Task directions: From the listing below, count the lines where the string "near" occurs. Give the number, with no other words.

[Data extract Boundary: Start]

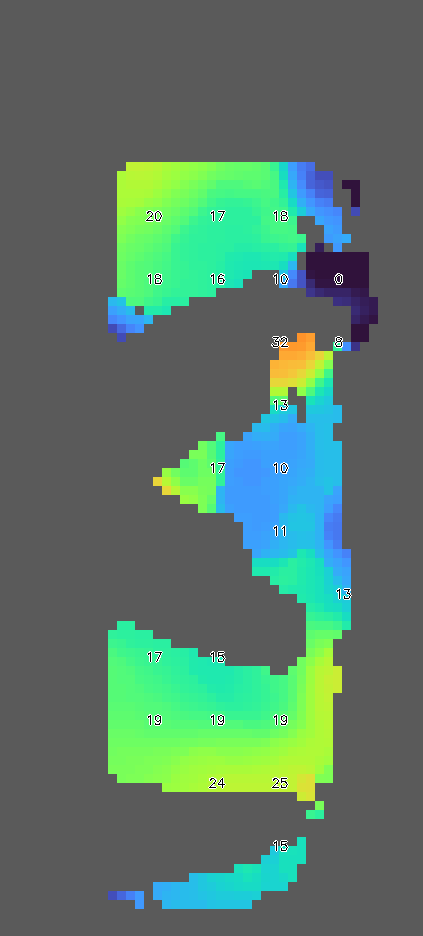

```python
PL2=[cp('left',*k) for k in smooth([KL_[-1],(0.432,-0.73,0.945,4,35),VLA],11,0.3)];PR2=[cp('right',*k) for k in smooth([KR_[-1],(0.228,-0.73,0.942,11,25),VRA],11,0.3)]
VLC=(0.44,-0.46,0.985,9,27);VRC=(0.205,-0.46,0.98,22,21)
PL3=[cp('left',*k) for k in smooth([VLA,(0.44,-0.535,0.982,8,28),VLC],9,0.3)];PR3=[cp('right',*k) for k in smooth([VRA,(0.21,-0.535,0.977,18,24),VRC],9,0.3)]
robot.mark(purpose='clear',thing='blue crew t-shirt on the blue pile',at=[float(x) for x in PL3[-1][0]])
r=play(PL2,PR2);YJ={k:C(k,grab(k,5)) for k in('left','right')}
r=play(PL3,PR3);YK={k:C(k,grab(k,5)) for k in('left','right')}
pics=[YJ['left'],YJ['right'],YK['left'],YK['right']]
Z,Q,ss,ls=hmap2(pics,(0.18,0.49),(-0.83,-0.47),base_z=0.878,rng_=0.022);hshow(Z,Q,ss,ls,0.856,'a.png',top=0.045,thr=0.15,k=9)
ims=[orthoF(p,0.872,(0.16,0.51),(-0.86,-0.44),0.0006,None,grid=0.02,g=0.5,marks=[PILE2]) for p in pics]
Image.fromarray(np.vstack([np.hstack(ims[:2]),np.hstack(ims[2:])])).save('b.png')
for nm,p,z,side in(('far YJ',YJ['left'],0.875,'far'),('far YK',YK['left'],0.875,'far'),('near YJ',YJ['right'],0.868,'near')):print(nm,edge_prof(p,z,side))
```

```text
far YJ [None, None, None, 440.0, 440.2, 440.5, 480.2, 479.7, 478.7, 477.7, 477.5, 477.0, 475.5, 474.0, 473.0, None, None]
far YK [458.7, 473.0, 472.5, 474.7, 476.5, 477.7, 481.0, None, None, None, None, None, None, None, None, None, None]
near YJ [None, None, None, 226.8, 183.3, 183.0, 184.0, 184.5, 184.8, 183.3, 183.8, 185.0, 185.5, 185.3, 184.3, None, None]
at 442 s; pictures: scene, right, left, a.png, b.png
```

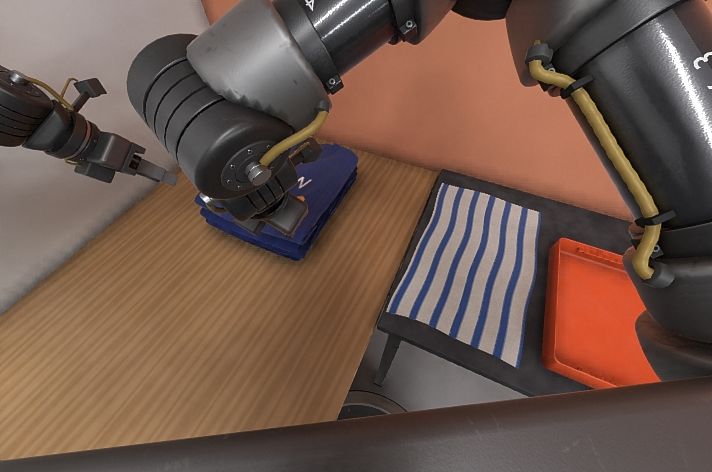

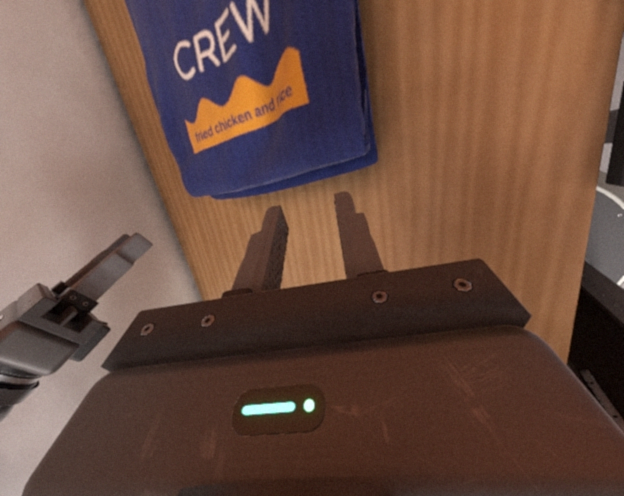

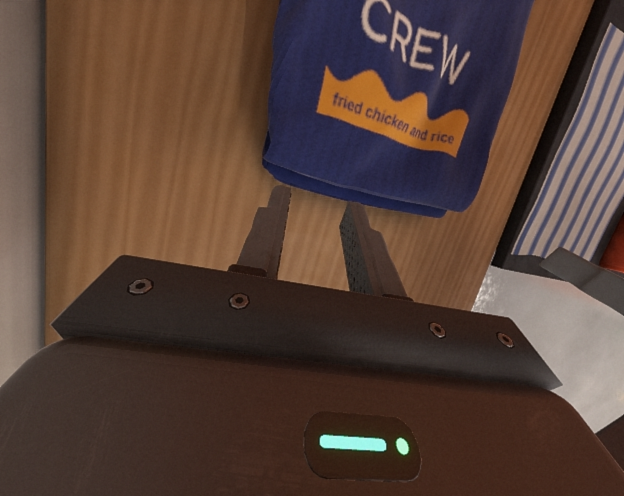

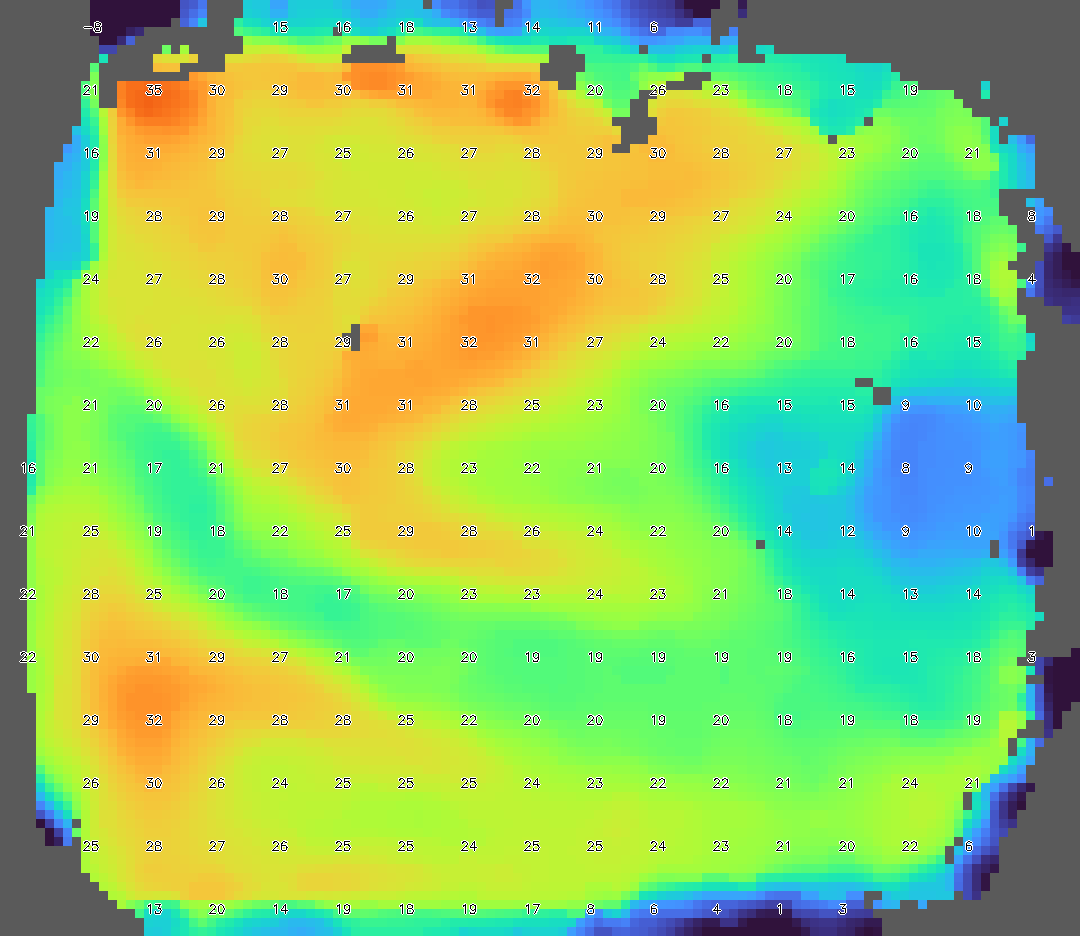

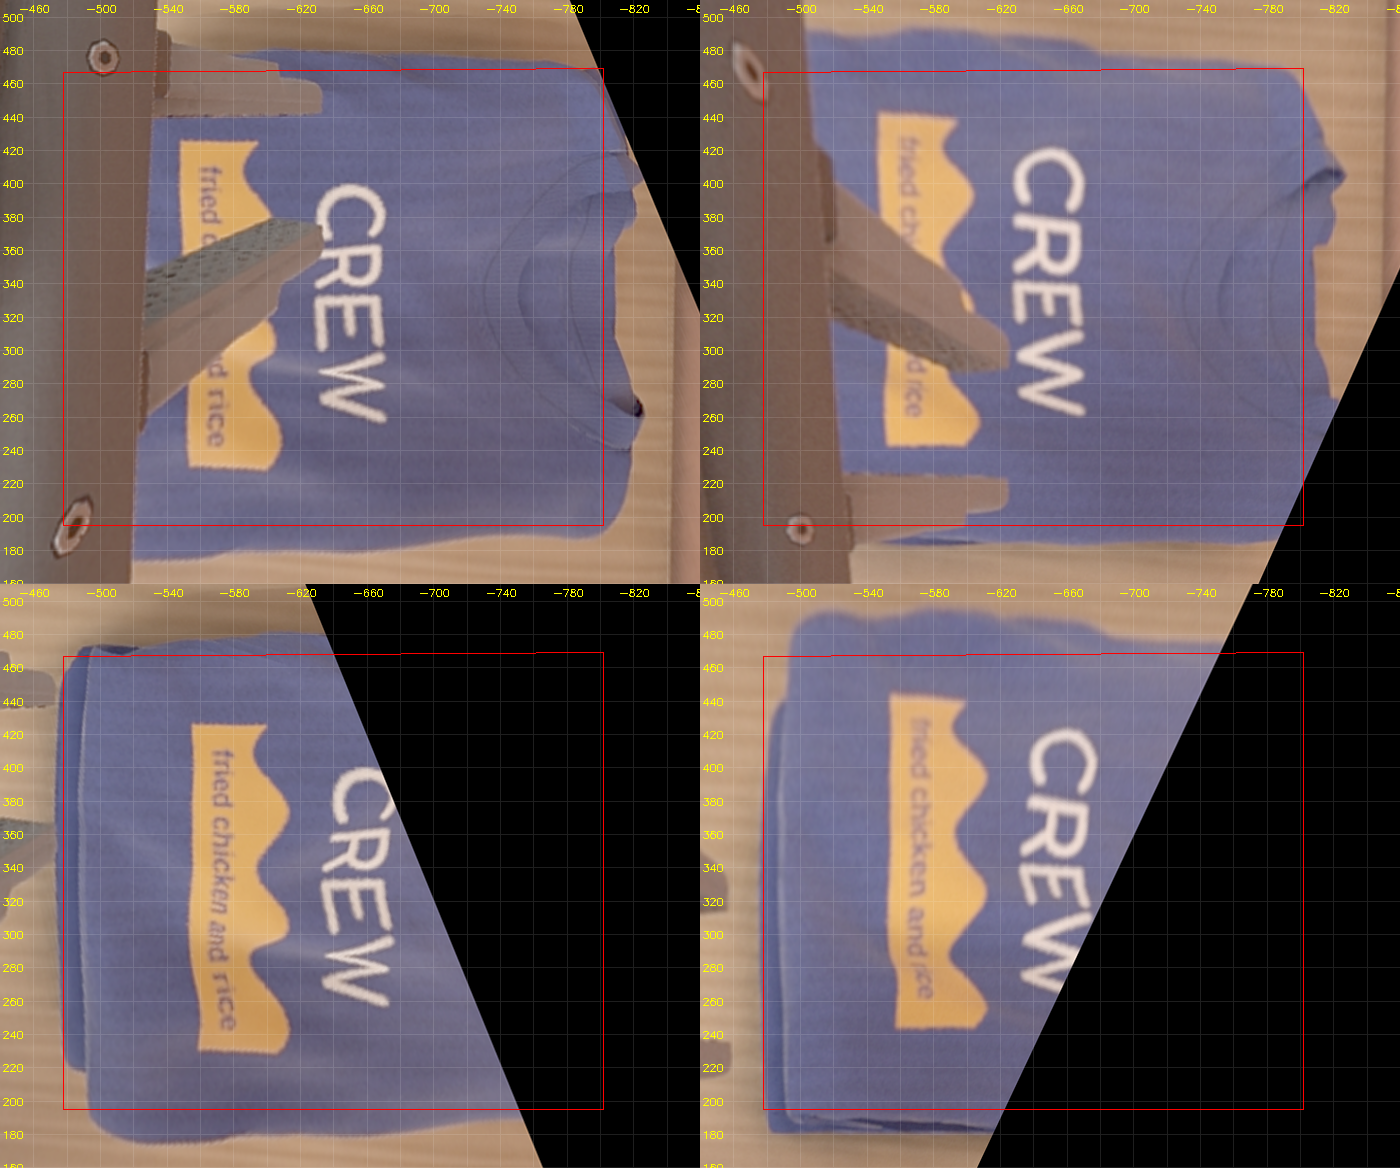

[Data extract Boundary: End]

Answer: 2